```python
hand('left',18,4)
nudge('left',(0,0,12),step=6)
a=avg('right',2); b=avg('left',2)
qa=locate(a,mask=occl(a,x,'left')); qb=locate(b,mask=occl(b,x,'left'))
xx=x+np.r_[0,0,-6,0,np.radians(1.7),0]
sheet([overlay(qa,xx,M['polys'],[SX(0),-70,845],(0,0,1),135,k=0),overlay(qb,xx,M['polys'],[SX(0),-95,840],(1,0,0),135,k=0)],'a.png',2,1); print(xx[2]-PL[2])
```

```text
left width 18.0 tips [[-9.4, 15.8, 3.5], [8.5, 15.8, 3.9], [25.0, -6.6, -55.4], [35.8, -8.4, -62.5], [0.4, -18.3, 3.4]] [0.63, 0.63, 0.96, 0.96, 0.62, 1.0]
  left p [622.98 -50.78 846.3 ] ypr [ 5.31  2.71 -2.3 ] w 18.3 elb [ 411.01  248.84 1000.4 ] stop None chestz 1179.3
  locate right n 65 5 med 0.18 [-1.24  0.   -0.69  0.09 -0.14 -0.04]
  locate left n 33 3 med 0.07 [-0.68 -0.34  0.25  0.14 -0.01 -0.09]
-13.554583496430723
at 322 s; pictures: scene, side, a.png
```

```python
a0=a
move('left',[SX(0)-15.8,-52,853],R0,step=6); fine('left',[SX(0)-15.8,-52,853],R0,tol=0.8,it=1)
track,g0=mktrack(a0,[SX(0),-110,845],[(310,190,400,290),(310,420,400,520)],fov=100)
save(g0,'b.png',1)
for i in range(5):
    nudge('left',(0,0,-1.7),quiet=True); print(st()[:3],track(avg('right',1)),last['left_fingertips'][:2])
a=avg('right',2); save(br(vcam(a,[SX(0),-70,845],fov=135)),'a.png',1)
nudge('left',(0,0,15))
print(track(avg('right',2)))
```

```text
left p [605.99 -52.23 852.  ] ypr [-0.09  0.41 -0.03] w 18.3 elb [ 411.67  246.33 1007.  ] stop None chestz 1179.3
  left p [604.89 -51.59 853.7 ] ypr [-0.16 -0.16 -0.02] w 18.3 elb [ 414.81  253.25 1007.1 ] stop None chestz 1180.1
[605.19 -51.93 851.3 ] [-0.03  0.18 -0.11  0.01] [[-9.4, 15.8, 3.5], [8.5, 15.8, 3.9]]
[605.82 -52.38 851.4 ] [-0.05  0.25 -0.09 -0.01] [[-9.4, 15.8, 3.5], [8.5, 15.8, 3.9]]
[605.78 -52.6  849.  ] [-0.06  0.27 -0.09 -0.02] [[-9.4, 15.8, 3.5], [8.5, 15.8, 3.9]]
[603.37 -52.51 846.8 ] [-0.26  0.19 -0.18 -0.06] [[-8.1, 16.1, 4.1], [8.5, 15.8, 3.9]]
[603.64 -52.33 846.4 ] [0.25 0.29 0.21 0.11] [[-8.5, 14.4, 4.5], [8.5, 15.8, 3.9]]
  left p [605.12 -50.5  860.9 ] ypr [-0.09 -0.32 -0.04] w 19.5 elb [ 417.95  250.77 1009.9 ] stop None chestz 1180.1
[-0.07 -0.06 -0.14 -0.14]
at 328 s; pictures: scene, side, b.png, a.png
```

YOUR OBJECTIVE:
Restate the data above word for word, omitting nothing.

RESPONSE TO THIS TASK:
```python
hand('left',18,4)
nudge('left',(0,0,12),step=6)
a=avg('right',2); b=avg('left',2)
qa=locate(a,mask=occl(a,x,'left')); qb=locate(b,mask=occl(b,x,'left'))
xx=x+np.r_[0,0,-6,0,np.radians(1.7),0]
sheet([overlay(qa,xx,M['polys'],[SX(0),-70,845],(0,0,1),135,k=0),overlay(qb,xx,M['polys'],[SX(0),-95,840],(1,0,0),135,k=0)],'a.png',2,1); print(xx[2]-PL[2])
```

```text
left width 18.0 tips [[-9.4, 15.8, 3.5], [8.5, 15.8, 3.9], [25.0, -6.6, -55.4], [35.8, -8.4, -62.5], [0.4, -18.3, 3.4]] [0.63, 0.63, 0.96, 0.96, 0.62, 1.0]
  left p [622.98 -50.78 846.3 ] ypr [ 5.31  2.71 -2.3 ] w 18.3 elb [ 411.01  248.84 1000.4 ] stop None chestz 1179.3
  locate right n 65 5 med 0.18 [-1.24  0.   -0.69  0.09 -0.14 -0.04]
  locate left n 33 3 med 0.07 [-0.68 -0.34  0.25  0.14 -0.01 -0.09]
-13.554583496430723
at 322 s; pictures: scene, side, a.png
```

```python
a0=a
move('left',[SX(0)-15.8,-52,853],R0,step=6); fine('left',[SX(0)-15.8,-52,853],R0,tol=0.8,it=1)
track,g0=mktrack(a0,[SX(0),-110,845],[(310,190,400,290),(310,420,400,520)],fov=100)
save(g0,'b.png',1)
for i in range(5):
    nudge('left',(0,0,-1.7),quiet=True); print(st()[:3],track(avg('right',1)),last['left_fingertips'][:2])
a=avg('right',2); save(br(vcam(a,[SX(0),-70,845],fov=135)),'a.png',1)
nudge('left',(0,0,15))
print(track(avg('right',2)))
```

```text
left p [605.99 -52.23 852.  ] ypr [-0.09  0.41 -0.03] w 18.3 elb [ 411.67  246.33 1007.  ] stop None chestz 1179.3
  left p [604.89 -51.59 853.7 ] ypr [-0.16 -0.16 -0.02] w 18.3 elb [ 414.81  253.25 1007.1 ] stop None chestz 1180.1
[605.19 -51.93 851.3 ] [-0.03  0.18 -0.11  0.01] [[-9.4, 15.8, 3.5], [8.5, 15.8, 3.9]]
[605.82 -52.38 851.4 ] [-0.05  0.25 -0.09 -0.01] [[-9.4, 15.8, 3.5], [8.5, 15.8, 3.9]]
[605.78 -52.6  849.  ] [-0.06  0.27 -0.09 -0.02] [[-9.4, 15.8, 3.5], [8.5, 15.8, 3.9]]
[603.37 -52.51 846.8 ] [-0.26  0.19 -0.18 -0.06] [[-8.1, 16.1, 4.1], [8.5, 15.8, 3.9]]
[603.64 -52.33 846.4 ] [0.25 0.29 0.21 0.11] [[-8.5, 14.4, 4.5], [8.5, 15.8, 3.9]]
  left p [605.12 -50.5  860.9 ] ypr [-0.09 -0.32 -0.04] w 19.5 elb [ 417.95  250.77 1009.9 ] stop None chestz 1180.1
[-0.07 -0.06 -0.14 -0.14]
at 328 s; pictures: scene, side, b.png, a.png
```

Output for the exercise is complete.